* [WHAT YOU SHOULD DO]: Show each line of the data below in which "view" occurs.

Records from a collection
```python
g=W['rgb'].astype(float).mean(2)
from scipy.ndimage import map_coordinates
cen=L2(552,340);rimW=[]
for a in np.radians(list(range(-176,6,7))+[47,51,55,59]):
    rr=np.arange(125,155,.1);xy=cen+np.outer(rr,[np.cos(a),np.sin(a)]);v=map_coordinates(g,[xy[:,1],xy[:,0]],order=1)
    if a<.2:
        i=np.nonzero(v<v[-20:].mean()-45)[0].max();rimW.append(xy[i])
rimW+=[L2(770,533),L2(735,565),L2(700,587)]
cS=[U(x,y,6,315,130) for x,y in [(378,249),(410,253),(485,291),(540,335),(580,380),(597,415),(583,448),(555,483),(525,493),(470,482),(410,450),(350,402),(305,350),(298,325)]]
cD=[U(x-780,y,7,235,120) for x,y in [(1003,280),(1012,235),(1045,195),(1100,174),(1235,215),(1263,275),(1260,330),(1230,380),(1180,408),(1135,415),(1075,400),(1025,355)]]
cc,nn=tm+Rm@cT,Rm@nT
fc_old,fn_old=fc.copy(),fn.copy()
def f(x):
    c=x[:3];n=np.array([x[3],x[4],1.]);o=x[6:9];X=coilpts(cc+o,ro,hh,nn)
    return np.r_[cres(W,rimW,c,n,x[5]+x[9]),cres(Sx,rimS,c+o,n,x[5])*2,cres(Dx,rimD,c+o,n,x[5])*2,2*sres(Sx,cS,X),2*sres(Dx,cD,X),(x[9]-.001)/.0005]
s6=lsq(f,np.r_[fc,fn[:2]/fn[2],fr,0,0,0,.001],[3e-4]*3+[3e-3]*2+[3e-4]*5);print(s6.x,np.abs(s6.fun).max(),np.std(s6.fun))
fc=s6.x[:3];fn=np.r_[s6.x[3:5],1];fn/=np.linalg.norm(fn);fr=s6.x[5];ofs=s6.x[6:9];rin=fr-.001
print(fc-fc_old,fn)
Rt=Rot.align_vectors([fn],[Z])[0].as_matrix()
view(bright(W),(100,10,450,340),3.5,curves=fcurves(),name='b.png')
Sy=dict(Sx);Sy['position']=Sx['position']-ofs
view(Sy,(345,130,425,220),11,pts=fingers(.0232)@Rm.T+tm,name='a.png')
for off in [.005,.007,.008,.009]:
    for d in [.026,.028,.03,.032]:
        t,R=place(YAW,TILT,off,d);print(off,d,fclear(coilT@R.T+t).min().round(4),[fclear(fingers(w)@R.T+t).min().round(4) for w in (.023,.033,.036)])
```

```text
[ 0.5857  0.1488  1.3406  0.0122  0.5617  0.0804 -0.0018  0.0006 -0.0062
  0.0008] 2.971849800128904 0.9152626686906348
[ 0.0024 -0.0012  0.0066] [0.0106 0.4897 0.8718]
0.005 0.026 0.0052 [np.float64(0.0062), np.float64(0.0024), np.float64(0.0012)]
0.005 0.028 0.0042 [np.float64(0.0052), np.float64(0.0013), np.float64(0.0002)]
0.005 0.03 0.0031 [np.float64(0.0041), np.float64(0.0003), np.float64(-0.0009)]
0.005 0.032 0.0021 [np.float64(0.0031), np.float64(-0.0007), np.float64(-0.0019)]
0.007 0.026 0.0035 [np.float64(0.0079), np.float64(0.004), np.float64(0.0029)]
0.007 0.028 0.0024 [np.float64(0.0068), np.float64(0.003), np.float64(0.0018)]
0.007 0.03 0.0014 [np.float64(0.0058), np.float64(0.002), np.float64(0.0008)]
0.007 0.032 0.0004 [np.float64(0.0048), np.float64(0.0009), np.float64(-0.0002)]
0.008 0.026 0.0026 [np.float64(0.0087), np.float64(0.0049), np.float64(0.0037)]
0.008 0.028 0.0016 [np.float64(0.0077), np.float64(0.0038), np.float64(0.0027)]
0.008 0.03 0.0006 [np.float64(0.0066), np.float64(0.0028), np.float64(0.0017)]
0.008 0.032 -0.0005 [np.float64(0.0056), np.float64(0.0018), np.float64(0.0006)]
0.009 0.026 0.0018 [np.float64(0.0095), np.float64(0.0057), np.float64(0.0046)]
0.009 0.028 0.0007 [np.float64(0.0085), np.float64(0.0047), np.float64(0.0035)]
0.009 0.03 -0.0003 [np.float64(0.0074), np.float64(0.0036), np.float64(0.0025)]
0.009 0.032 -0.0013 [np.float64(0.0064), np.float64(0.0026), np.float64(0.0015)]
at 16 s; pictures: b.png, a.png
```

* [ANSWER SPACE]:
view(bright(W),(100,10,450,340),3.5,curves=fcurves(),name='b.png')
view(Sy,(345,130,425,220),11,pts=fingers(.0232)@Rm.T+tm,name='a.png')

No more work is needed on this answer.